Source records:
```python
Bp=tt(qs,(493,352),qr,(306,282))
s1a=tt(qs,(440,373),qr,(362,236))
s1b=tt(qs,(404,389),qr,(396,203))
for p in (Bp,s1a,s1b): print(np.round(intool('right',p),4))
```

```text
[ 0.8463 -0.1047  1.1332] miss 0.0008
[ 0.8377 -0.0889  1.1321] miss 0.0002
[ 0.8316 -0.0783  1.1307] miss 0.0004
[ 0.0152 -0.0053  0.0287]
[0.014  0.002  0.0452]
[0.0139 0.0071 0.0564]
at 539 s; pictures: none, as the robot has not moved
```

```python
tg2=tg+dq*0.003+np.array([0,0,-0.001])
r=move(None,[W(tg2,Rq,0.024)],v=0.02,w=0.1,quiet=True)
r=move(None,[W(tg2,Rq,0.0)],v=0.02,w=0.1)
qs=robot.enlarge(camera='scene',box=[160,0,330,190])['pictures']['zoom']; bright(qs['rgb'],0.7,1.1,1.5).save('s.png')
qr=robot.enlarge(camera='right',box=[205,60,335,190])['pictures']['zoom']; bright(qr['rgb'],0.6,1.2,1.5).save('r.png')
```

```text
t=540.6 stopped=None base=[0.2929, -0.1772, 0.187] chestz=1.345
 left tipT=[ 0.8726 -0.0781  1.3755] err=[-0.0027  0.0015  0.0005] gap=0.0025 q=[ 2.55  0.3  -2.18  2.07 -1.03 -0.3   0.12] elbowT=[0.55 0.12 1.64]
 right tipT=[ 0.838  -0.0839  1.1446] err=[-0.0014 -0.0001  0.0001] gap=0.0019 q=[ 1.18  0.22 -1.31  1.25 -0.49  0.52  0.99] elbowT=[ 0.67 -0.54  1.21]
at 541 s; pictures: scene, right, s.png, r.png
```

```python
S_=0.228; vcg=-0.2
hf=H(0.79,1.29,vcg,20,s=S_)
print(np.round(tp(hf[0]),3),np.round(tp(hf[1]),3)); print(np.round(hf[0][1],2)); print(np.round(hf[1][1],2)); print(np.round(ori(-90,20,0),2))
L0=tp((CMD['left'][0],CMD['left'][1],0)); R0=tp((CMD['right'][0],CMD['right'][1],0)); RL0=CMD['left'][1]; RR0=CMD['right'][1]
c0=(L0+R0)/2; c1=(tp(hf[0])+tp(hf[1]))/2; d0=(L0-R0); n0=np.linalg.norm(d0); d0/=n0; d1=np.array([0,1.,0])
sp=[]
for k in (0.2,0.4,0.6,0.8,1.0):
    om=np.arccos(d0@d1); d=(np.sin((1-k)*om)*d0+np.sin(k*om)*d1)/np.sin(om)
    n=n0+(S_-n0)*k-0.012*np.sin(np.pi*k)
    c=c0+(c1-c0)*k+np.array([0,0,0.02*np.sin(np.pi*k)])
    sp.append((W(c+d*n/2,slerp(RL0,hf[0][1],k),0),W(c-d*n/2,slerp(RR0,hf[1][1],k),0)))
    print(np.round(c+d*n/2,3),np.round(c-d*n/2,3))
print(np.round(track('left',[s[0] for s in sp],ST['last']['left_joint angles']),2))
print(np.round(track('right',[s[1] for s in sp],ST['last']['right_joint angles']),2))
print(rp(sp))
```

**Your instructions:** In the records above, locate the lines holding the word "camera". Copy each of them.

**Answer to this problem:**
qs=robot.enlarge(camera='scene',box=[160,0,330,190])['pictures']['zoom']; bright(qs['rgb'],0.7,1.1,1.5).save('s.png')
qr=robot.enlarge(camera='right',box=[205,60,335,190])['pictures']['zoom']; bright(qr['rgb'],0.6,1.2,1.5).save('r.png')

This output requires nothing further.